International Journal of Obesity
- Discipline: Nutrition, dietetics
- Language: English
- Edited by: R.L. Atkinson, I. Macdonald

Publication details
- Former names: International Journal of Obesity; International Journal of Obesity and Related Metabolic Disorders
- History: 1977–present
- Publisher: Nature Publishing Group
- Frequency: Monthly
- Open access: Hybrid
- Impact factor: 5.095 (2020)

Standard abbreviations
- ISO 4: Int. J. Obes. (Lond.)

Indexing
- ISSN: 0307-0565 (print) 1476-5497 (web)
- LCCN: 2005243855
- OCLC no.: 26074170

Links
- Journal homepage; Online archive;

= International Journal of Obesity =

The International Journal of Obesity (abbreviated as IJO) is a peer-reviewed medical journal published by the Nature Publishing Group. It was established in 1977 as International Journal of Obesity by Newman Pub. in collaboration with the Association for the Study of Obesity and the North American Association for the Study of Obesity. In 1992, the journal change its name to International Journal of Obesity and Related Metabolic Disorders upon acquisition by the Nature Publishing Group. In 2005, the journal returned to its original name.

== Aims and scope ==
The journal addresses the development and treatment of obesity, and the functional impairments associated with the obese state.

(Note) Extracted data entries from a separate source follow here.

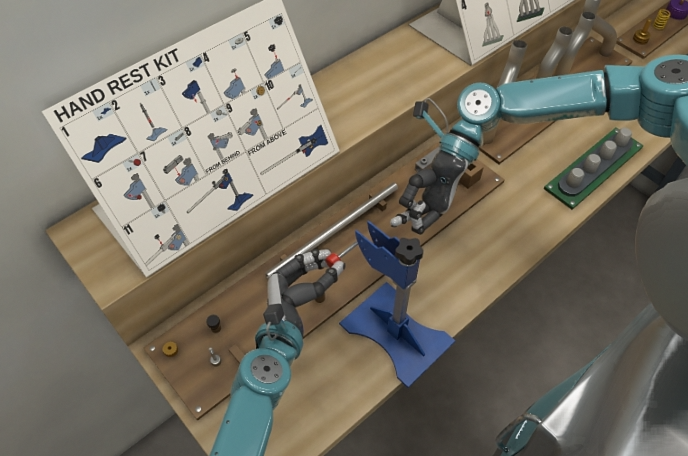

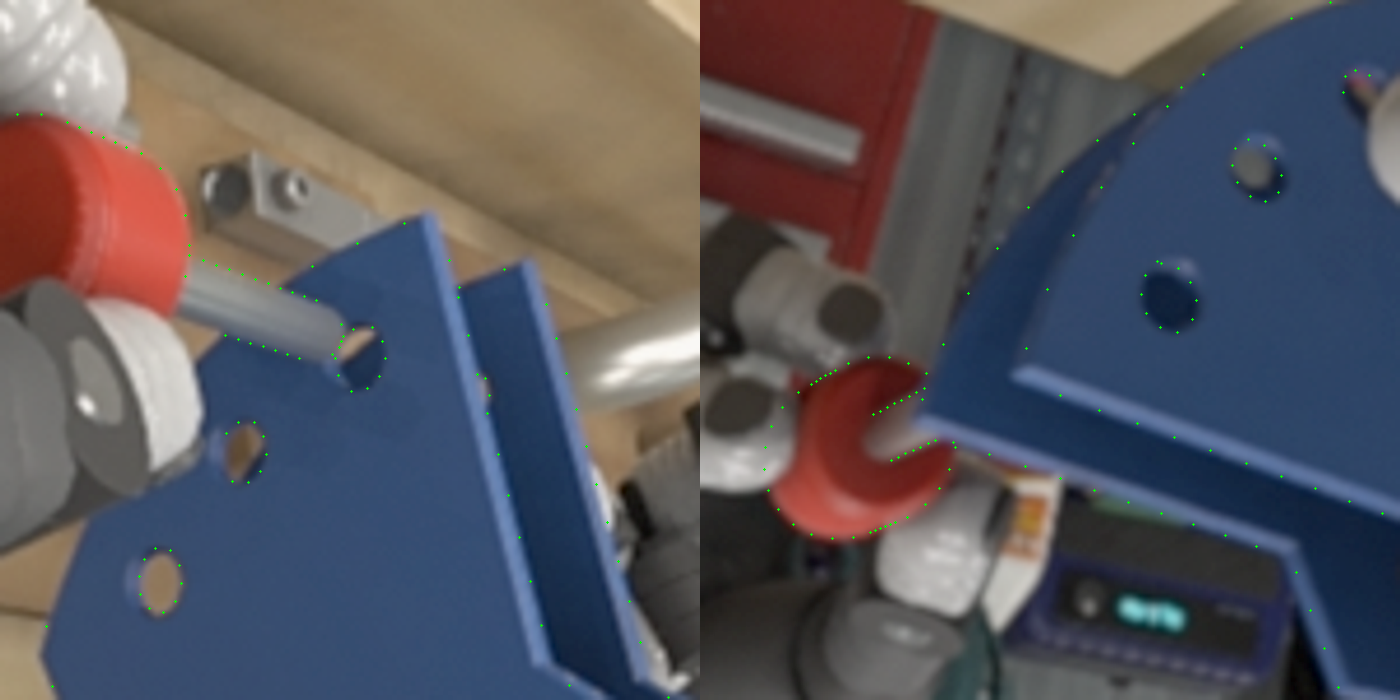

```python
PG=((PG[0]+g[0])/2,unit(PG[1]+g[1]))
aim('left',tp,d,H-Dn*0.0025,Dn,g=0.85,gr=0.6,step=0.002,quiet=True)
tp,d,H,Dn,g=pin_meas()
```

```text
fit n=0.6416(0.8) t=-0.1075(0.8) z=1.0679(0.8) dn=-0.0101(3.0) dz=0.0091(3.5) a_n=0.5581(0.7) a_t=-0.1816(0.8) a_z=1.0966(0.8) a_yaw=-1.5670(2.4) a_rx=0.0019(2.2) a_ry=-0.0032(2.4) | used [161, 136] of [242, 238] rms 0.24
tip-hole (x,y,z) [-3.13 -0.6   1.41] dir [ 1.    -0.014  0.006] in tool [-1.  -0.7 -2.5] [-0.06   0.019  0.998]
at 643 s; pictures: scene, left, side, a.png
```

It publishes basic science and clinical studies that address the biochemical, epidemiological, genetical, molecular, metabolic, nutritional, physiological, psychological and sociological aspects of obesity.

== Abstracting and indexing ==
International Journal of Obesity is indexed in the following databases:
- Elsevier BIOBASE
- BIOSIS
- Chemical Abstracts
- CINAHL
- Current Contents/Clinical Medicine
- Current Contents/Life Sciences
- EMBASE
- MEDLINE
- SciSearch

According to the Journal Citation Reports, the journal had a 2020 impact factor of 5.095, ranking it 23rd out of 89 journals in the category "Nutrition & Dietetics" and 38th out of 145 journals in the category "Endocrinology & Metabolism".